The conversation continued, with Hoppegarten, as usual, in the lead; they were in America now. The Hoppegarten lad had his hat between his knees: “Well, that guy marries a woman in America and don’t think much about it. And it’s a Negress. ‘What’ says he, ‘you’re a Negress?’ Bang, out she goes. Then the woman had to undress herself before the judge. In a bathing suit. Of course she don’t want to at first, but they tell her to stop that bunk. Her skin was all white. Because she was a mestizo. The man says: ‘She’s a Negress, I’m telling you.’ And why? Because her finger-tips are tinted brown instead of white. She was a mestizo, ye see.” “Well, and what did she want? Divorce?” “Nope, damages. After all, he married her, and perhaps she lost her position. Nobody wants a divorced woman, anyway. She was snow-white, that woman, pretty as a picture. Descended from Negroes, maybe from the seventeenth century. Damages.”
A fight was going on around the bar. The proprietress was hollering at an excited chauffeur. He was contradicting her: ‘Td never take the liberty of monkeying with food.” The fruit dealer yelled: “Keep quiet there.” Whereupon the chauffeur turned around angrily, and looked at the stout chap, the latter smiled him out of countenance, however, and there followed a vicious silence around the bar.
Meck whispered to Franz: “The cattle dealers are not coming today. Got everything fixed up. They’re all set for the next session. Take a look at that yellow chap, he’s a big boy around here.”
All evening Franz had been watching the yellow-faced man whom Meck had pointed out to him.

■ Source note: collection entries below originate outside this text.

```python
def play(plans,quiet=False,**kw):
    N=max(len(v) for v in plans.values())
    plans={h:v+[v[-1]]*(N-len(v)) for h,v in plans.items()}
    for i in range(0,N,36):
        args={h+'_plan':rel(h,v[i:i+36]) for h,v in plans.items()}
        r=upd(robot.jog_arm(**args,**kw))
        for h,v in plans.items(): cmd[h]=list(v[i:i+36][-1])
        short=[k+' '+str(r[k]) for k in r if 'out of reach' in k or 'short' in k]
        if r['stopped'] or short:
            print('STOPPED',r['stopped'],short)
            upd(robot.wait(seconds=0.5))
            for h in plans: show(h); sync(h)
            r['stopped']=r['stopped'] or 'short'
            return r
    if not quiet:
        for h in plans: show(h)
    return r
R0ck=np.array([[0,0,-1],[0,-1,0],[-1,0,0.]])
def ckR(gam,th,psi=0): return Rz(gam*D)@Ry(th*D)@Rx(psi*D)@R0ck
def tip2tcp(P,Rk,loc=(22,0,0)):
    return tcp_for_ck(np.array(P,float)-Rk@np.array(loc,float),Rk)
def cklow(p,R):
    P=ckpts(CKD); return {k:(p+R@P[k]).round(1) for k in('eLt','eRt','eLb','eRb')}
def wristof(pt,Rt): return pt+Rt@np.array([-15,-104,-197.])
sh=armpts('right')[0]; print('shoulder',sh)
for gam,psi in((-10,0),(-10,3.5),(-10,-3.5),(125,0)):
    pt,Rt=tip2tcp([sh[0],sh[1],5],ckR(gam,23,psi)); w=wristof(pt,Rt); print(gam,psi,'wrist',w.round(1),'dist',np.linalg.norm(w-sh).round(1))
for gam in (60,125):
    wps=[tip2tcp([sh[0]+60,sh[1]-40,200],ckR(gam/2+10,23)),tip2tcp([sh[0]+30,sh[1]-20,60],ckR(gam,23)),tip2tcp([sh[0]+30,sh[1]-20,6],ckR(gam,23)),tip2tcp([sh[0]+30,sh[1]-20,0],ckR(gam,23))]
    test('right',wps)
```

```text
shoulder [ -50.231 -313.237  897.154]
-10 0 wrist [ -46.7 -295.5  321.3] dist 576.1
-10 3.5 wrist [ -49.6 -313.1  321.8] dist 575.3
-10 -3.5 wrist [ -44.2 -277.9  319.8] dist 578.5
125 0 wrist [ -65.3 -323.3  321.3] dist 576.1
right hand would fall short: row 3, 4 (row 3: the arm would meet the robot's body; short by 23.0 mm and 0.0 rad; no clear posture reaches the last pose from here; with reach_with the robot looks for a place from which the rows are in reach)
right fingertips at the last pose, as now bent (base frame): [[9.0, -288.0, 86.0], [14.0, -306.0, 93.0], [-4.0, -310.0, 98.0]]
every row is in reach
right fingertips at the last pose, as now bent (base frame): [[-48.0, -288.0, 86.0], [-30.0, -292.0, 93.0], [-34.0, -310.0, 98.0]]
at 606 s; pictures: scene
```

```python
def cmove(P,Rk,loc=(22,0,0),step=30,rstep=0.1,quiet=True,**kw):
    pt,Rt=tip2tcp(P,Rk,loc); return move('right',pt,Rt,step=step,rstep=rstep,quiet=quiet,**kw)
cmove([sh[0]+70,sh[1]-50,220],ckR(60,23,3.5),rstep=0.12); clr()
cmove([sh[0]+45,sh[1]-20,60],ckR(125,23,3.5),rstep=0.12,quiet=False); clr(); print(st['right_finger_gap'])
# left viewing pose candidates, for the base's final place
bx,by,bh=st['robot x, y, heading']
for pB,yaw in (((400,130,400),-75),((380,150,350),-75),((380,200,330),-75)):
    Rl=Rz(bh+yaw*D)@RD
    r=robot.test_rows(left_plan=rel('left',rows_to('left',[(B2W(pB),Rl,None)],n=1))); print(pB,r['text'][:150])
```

Franz felt tremendously attracted by him. He was slim, wore a shabby army coat-wonder if he’s a communist-and had a long, thin, yellowish face; what struck you most about him were the deep wrinkles on his forehead. Surely the man was only in his early thirties, but he nevertheless had gaping hollows on both sides of
his
face, from his nose to his mouth. Franz kept on looking intently at the man’s nose; it was short, blunt, and planted in a very business-like way. His head was leaning on his left hand in which he held a burning pipe. He had high, black, upstanding hair. When he went over to the bar later on-he dragged his legs behind him as if his feet were sticking to something Franz noticed that he wore miserable yellow shoes, and his thick gray socks were hanging overboard. Wonder if that fellow’s a consumptive? He ought to be put in a hospital, Beelitz or somewhere, to think they let him run around like that. What’s he doing anyway? The man came ambling along, his pipe in his mouth, in one hand a cup of coffee, in the other a lemonade with a big tin spoon. Then he sat down at the table, took one swallow of coffee and then of lemonade. Franz couldn’t take his eyes off him. What sad eyes the fellow has! Probably been doing time. Say, look here, he probably thinks I’ve been doing time, too. So I did, TegeL four years, now you know it, what about it?